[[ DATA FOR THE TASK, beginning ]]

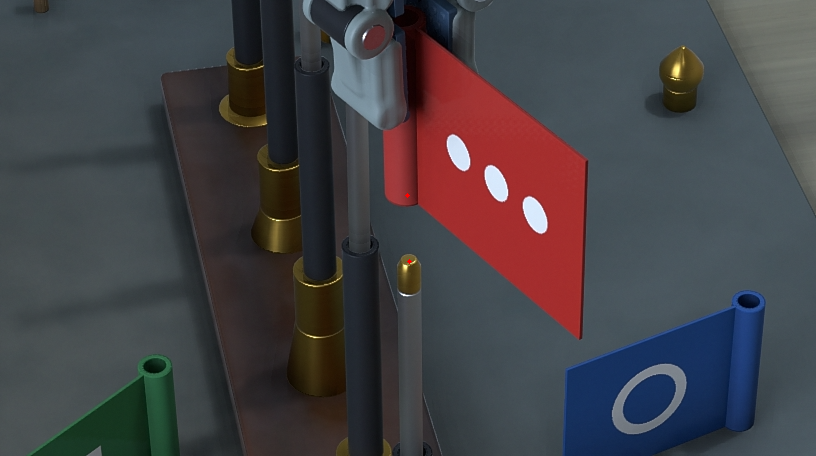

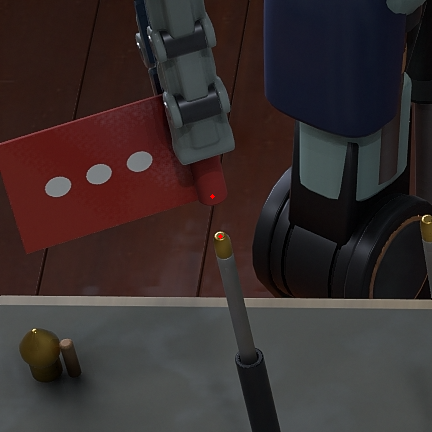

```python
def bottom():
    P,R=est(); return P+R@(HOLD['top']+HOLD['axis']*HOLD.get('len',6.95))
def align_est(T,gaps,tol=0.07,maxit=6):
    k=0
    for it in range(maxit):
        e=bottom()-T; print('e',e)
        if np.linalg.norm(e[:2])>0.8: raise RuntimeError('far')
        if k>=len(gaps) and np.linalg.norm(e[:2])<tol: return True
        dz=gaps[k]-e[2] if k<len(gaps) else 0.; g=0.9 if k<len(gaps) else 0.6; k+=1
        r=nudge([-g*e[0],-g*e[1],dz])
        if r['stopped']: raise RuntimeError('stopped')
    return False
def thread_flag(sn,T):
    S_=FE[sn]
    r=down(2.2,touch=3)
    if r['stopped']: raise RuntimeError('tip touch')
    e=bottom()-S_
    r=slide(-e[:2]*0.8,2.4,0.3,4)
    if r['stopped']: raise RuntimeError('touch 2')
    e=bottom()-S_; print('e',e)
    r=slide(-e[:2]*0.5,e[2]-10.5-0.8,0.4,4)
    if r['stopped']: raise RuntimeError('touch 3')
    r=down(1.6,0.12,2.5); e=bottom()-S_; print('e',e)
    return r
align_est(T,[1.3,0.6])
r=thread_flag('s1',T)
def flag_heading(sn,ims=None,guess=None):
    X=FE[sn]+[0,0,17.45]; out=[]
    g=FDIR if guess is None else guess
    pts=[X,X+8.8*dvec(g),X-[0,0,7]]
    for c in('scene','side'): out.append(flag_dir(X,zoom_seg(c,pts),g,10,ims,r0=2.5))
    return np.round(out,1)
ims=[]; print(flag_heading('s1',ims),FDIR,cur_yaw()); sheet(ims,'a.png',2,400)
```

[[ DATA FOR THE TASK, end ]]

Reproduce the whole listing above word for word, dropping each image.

```python
def bottom():
    P,R=est(); return P+R@(HOLD['top']+HOLD['axis']*HOLD.get('len',6.95))
def align_est(T,gaps,tol=0.07,maxit=6):
    k=0
    for it in range(maxit):
        e=bottom()-T; print('e',e)
        if np.linalg.norm(e[:2])>0.8: raise RuntimeError('far')
        if k>=len(gaps) and np.linalg.norm(e[:2])<tol: return True
        dz=gaps[k]-e[2] if k<len(gaps) else 0.; g=0.9 if k<len(gaps) else 0.6; k+=1
        r=nudge([-g*e[0],-g*e[1],dz])
        if r['stopped']: raise RuntimeError('stopped')
    return False
def thread_flag(sn,T):
    S_=FE[sn]
    r=down(2.2,touch=3)
    if r['stopped']: raise RuntimeError('tip touch')
    e=bottom()-S_
    r=slide(-e[:2]*0.8,2.4,0.3,4)
    if r['stopped']: raise RuntimeError('touch 2')
    e=bottom()-S_; print('e',e)
    r=slide(-e[:2]*0.5,e[2]-10.5-0.8,0.4,4)
    if r['stopped']: raise RuntimeError('touch 3')
    r=down(1.6,0.12,2.5); e=bottom()-S_; print('e',e)
    return r
align_est(T,[1.3,0.6])
r=thread_flag('s1',T)
def flag_heading(sn,ims=None,guess=None):
    X=FE[sn]+[0,0,17.45]; out=[]
    g=FDIR if guess is None else guess
    pts=[X,X+8.8*dvec(g),X-[0,0,7]]
    for c in('scene','side'): out.append(flag_dir(X,zoom_seg(c,pts),g,10,ims,r0=2.5))
    return np.round(out,1)
ims=[]; print(flag_heading('s1',ims),FDIR,cur_yaw()); sheet(ims,'a.png',2,400)
```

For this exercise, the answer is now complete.